ABSTRACT

Hermann Ebbinghaus once said that psychology is a discipline with a long past but a short history (Shakow, 1930). It has a short history because psychology did not receive formal recognition as a unified and independent discipline until Wilhelm Wundt established his laboratory in Leipzig, Germany in 1879 (Murray, 1983). A few years later in 1885, Ebbinghaus published his first book, On Memory: A Contribution to Experimental Psychology, and introduced “an experimental and quantitative approach” to investigate the “manifestations of memory” ( Ebbinghaus, 1885/2011, p. xiii; see also Nicolas, 2006). From the very beginning, Ebbinghaus knew that his approach was a radical departure from the dominant, descriptive approach. In fact, in the preface of his book, he pleaded with his readers to withhold judgment about the “practicability” of this approach.

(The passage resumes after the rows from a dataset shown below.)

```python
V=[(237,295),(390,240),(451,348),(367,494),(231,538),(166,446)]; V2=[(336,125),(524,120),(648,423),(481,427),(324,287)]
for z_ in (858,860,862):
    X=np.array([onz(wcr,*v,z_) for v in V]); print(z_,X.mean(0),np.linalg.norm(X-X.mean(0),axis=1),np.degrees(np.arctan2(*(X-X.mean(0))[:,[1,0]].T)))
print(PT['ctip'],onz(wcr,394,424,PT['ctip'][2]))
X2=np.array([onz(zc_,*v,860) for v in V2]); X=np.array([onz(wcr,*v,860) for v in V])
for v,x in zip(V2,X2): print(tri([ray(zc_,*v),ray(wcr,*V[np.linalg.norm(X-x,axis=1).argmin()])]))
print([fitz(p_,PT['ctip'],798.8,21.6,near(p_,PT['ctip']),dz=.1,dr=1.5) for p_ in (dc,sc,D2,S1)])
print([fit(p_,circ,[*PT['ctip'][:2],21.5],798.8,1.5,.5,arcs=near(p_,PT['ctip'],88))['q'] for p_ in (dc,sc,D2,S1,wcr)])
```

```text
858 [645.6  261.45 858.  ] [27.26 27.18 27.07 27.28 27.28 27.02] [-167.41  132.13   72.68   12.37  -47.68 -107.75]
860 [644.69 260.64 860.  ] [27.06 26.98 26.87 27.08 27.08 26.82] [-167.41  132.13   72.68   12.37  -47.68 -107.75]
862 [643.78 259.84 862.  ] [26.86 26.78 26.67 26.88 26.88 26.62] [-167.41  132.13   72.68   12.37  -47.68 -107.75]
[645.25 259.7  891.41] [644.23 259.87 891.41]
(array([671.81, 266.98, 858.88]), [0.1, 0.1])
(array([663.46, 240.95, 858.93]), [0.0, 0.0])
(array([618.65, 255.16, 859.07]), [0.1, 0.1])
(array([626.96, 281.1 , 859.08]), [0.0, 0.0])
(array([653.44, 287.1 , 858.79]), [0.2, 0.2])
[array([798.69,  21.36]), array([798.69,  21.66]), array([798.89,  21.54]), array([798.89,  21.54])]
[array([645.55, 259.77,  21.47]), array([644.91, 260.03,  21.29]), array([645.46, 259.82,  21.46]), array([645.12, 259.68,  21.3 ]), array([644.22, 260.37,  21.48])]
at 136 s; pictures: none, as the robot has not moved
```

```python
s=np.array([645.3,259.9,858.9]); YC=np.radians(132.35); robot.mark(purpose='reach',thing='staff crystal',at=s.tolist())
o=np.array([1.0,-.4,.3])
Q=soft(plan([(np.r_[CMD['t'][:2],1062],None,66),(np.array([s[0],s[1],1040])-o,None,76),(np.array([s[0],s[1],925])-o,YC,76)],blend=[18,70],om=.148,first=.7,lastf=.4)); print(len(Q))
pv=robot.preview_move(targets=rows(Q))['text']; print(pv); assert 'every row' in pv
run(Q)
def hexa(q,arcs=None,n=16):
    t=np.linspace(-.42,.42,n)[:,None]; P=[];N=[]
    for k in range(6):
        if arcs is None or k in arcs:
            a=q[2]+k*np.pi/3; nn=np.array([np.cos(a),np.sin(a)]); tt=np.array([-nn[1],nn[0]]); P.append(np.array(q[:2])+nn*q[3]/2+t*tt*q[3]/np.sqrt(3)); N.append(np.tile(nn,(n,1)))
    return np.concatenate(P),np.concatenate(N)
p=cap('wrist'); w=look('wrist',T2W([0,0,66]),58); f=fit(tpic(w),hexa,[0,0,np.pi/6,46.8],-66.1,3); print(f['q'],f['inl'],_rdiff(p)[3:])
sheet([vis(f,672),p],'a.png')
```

Since then, memory science has flourished and knowledge has expanded; however, it is remarkable that all this was accomplished within a span of a little over 100 years. By comparison, the natural sciences had a head start by at least 100 years; for instance, in physics, Nicolaus Copernicus proposed the heliocentric theory of the universe in 1543, and in chemistry, Antonie-Laurent de Lavoisier discovered the role of oxygen in combustion in 1778.